President Trump got it right last night when he called the late Justice Ginsburg an amazing woman with an amazing life. She is the foremost female the American legal professor has produced to date, and it’s unlikely that she will be surpassed any time soon.

Ginsburg was a fierce partisan and liberal ideologue. Yet, she is said to have forged and maintained a strong friendship with the late Justice Scalia. This speaks to the grace and character of both jurists.

I don’t know how Ginsburg’s passing and the ensuing battle to replace her will affect the election. My sense is that it will have little direct impact on the presidential election, where the battle lines are set.

The future of the Supreme Court is a big deal, of course. Indeed, there is no issue in the presidential race that is more important. But both sides are about equally passionate on the matter, it seems to me.

If there is an impact on the presidential election, it might come if/when the Supreme Court decides the outcome. Things were setting up for a 5-4 decision, with Chief Justice Roberts as the swing vote.

Now, the alignment might end up being 4-3-1 (with conservatives in the plurality). If so, Roberts would still be the key vote. He could join the strong conservatives in a 5-3 majority or join the liberals, making the vote 4-4. A tie would mean leaving in place whatever decision was reached below. Would Roberts want a president to take office by virtue of a deadlocked Supreme Court and a lower court ruling?

I should emphasize, however, that facts will matter if the case is before the Supreme Court. Both sides will probably need a decent case for the potential deadlock I have suggested to occur.

If there is a direct electoral effect from Ginsburg’s passing, it might occur in tight Senate races involving endangered incumbents like Susan Collins, Thom Tillis, and Cory Gardner. That effect could vary from race to race, and will depend, in part, on what the candidates say and/or promise regarding filling the vacancy.

As for having a vote before Election Day, that seems unlikely to me for logistical and political reasons. The calendar, in the context of an election, seems highly problematic.

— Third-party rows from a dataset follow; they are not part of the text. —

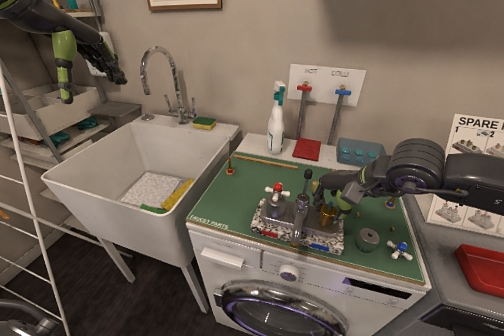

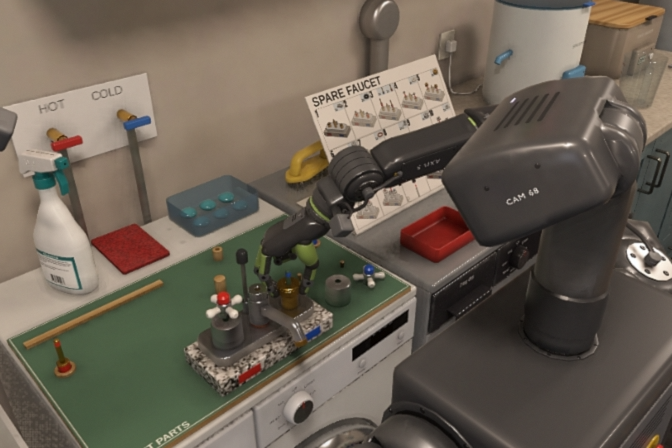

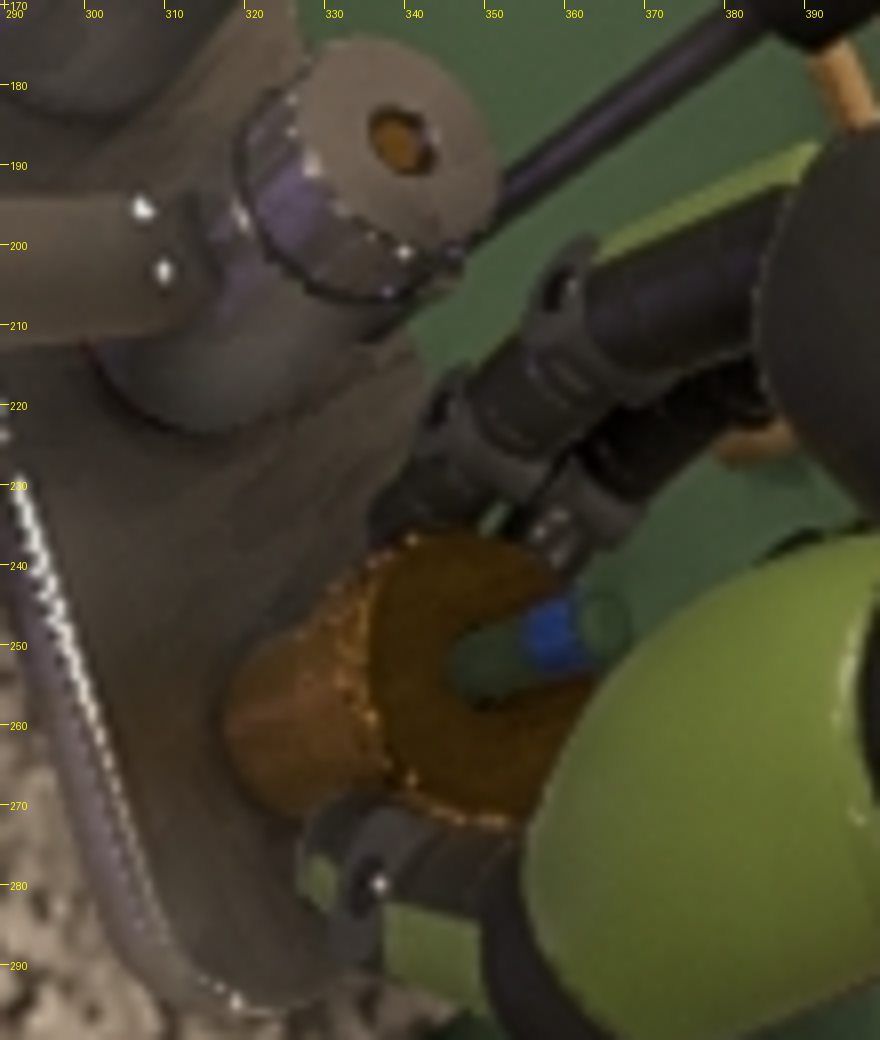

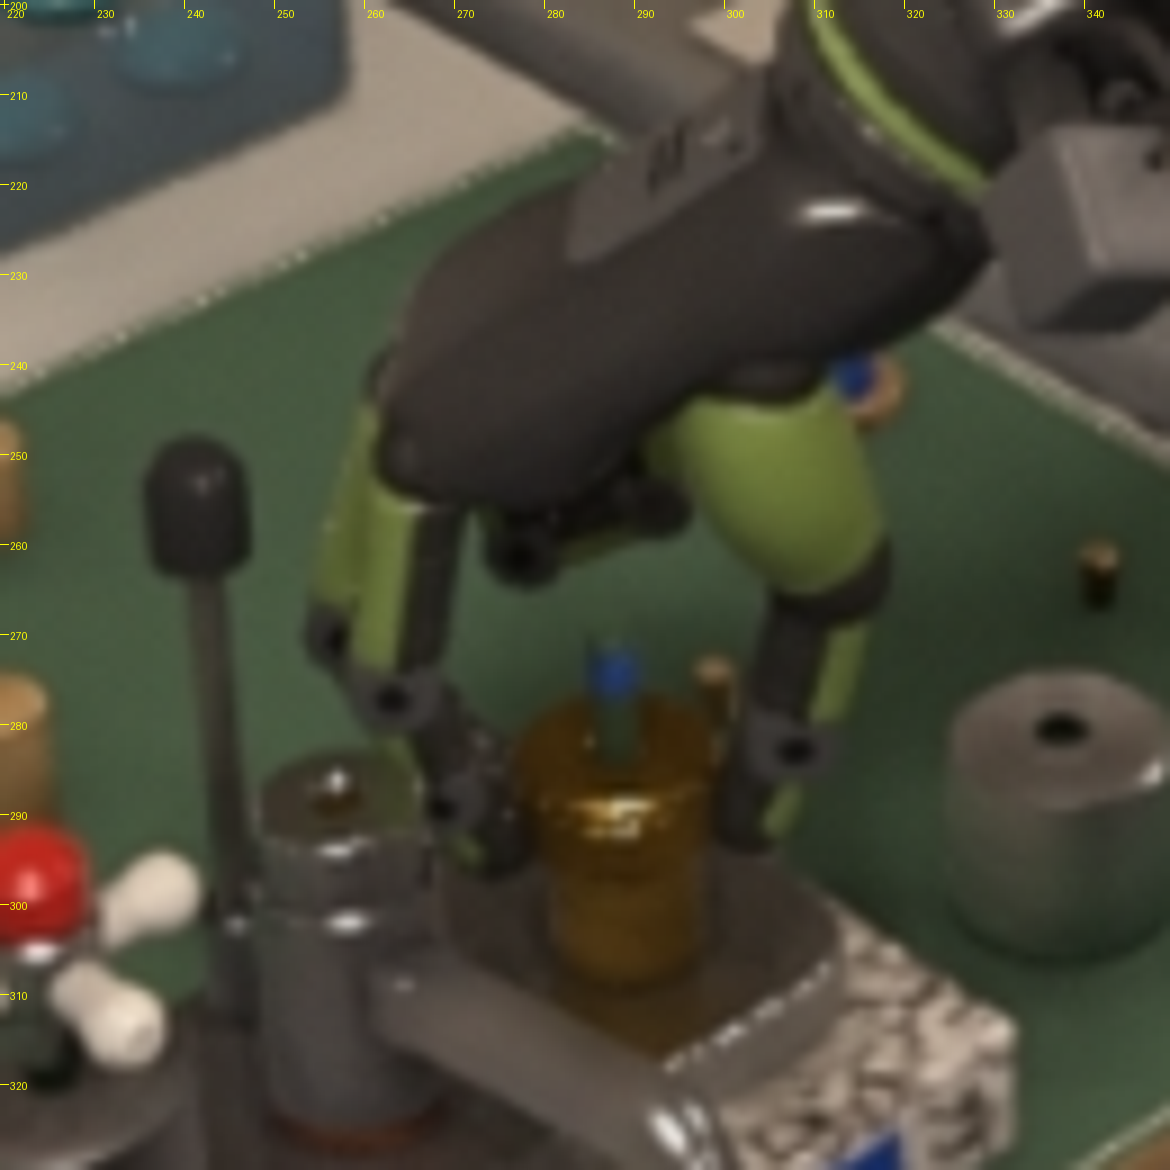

Confirmation before the election would be, as well. Sens. Collins, Murkowski, and Romney seem certain not to vote for confirming a Justice pre-election. Embattled incumbents might think they would be giving their job away by voting to confirm a strong, controversial conservative.

As for confirming a nominee if Trump loses, I think that’s unlikely too. Again, three no votes seem cast in stone. Good luck herding the remaining 50 GOP Senators, including lame ducks, into the fold.

Confirmation of a Justice by a lame duck Senate would increase the likelihood that Democrats will succeed in packing the Court at the first available opportunity. This, too, might deter a few Republican Senators.

As for whom Trump will nominate, I expect him to pick the person he concludes will maximize his reelection chances — maybe Judge Amy Barrett who might galvanize conservatives and evangelicals. This seems especially true if he believes the likelihood of confirming anyone he nominates is low, in the event Biden wins.

It’s likely that Trump sees Ginsburg’s death as an electoral opportunity and, my doubts notwithstanding, it might well be.